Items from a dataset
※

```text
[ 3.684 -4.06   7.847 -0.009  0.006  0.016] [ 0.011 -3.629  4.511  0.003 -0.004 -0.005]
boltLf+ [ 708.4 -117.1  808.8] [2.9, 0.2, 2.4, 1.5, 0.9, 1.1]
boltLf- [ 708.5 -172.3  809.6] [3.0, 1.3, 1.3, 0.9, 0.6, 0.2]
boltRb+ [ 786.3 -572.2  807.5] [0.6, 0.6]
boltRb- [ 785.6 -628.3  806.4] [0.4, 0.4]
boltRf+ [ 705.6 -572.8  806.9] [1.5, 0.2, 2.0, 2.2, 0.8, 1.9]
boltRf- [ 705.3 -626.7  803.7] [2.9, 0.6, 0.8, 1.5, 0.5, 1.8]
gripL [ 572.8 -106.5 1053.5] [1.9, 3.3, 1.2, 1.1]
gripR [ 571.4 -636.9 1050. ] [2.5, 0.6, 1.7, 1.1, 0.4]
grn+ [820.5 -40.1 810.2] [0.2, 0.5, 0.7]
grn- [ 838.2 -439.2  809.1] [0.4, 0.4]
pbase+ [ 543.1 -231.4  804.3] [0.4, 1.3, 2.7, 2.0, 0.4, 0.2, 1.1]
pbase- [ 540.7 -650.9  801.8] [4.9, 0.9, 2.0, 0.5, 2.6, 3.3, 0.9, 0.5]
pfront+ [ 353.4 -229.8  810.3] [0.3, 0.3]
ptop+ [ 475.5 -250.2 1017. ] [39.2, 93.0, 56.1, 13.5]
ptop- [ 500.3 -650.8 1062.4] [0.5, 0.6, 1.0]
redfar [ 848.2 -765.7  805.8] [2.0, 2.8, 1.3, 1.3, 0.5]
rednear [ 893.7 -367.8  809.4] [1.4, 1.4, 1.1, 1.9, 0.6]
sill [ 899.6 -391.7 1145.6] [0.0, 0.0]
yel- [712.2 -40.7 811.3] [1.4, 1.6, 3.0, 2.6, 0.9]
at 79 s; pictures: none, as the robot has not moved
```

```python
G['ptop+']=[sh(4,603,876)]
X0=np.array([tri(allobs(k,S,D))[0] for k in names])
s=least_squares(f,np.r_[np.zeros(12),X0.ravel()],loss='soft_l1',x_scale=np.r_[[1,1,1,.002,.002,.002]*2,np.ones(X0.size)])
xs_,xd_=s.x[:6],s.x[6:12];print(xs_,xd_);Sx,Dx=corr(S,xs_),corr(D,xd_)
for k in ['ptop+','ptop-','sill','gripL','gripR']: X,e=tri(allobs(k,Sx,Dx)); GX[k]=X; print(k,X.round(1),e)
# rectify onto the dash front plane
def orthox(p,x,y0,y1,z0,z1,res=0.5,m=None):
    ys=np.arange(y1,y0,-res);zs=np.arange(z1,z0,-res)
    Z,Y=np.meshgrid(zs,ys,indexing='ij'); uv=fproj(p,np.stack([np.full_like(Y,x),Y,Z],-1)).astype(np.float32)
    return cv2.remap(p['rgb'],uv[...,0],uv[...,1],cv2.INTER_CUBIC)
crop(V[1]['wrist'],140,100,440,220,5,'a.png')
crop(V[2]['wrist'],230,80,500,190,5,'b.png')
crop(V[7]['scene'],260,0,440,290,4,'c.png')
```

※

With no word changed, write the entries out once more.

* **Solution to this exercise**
```text
[ 3.684 -4.06   7.847 -0.009  0.006  0.016] [ 0.011 -3.629  4.511  0.003 -0.004 -0.005]
boltLf+ [ 708.4 -117.1  808.8] [2.9, 0.2, 2.4, 1.5, 0.9, 1.1]
boltLf- [ 708.5 -172.3  809.6] [3.0, 1.3, 1.3, 0.9, 0.6, 0.2]
boltRb+ [ 786.3 -572.2  807.5] [0.6, 0.6]
boltRb- [ 785.6 -628.3  806.4] [0.4, 0.4]
boltRf+ [ 705.6 -572.8  806.9] [1.5, 0.2, 2.0, 2.2, 0.8, 1.9]
boltRf- [ 705.3 -626.7  803.7] [2.9, 0.6, 0.8, 1.5, 0.5, 1.8]
gripL [ 572.8 -106.5 1053.5] [1.9, 3.3, 1.2, 1.1]
gripR [ 571.4 -636.9 1050. ] [2.5, 0.6, 1.7, 1.1, 0.4]
grn+ [820.5 -40.1 810.2] [0.2, 0.5, 0.7]
grn- [ 838.2 -439.2  809.1] [0.4, 0.4]
pbase+ [ 543.1 -231.4  804.3] [0.4, 1.3, 2.7, 2.0, 0.4, 0.2, 1.1]
pbase- [ 540.7 -650.9  801.8] [4.9, 0.9, 2.0, 0.5, 2.6, 3.3, 0.9, 0.5]
pfront+ [ 353.4 -229.8  810.3] [0.3, 0.3]
ptop+ [ 475.5 -250.2 1017. ] [39.2, 93.0, 56.1, 13.5]
ptop- [ 500.3 -650.8 1062.4] [0.5, 0.6, 1.0]
redfar [ 848.2 -765.7  805.8] [2.0, 2.8, 1.3, 1.3, 0.5]
rednear [ 893.7 -367.8  809.4] [1.4, 1.4, 1.1, 1.9, 0.6]
sill [ 899.6 -391.7 1145.6] [0.0, 0.0]
yel- [712.2 -40.7 811.3] [1.4, 1.6, 3.0, 2.6, 0.9]
at 79 s; pictures: none, as the robot has not moved
```

```python
G['ptop+']=[sh(4,603,876)]
X0=np.array([tri(allobs(k,S,D))[0] for k in names])
s=least_squares(f,np.r_[np.zeros(12),X0.ravel()],loss='soft_l1',x_scale=np.r_[[1,1,1,.002,.002,.002]*2,np.ones(X0.size)])
xs_,xd_=s.x[:6],s.x[6:12];print(xs_,xd_);Sx,Dx=corr(S,xs_),corr(D,xd_)
for k in ['ptop+','ptop-','sill','gripL','gripR']: X,e=tri(allobs(k,Sx,Dx)); GX[k]=X; print(k,X.round(1),e)
# rectify onto the dash front plane
def orthox(p,x,y0,y1,z0,z1,res=0.5,m=None):
    ys=np.arange(y1,y0,-res);zs=np.arange(z1,z0,-res)
    Z,Y=np.meshgrid(zs,ys,indexing='ij'); uv=fproj(p,np.stack([np.full_like(Y,x),Y,Z],-1)).astype(np.float32)
    return cv2.remap(p['rgb'],uv[...,0],uv[...,1],cv2.INTER_CUBIC)
crop(V[1]['wrist'],140,100,440,220,5,'a.png')
crop(V[2]['wrist'],230,80,500,190,5,'b.png')
crop(V[7]['scene'],260,0,440,290,4,'c.png')
```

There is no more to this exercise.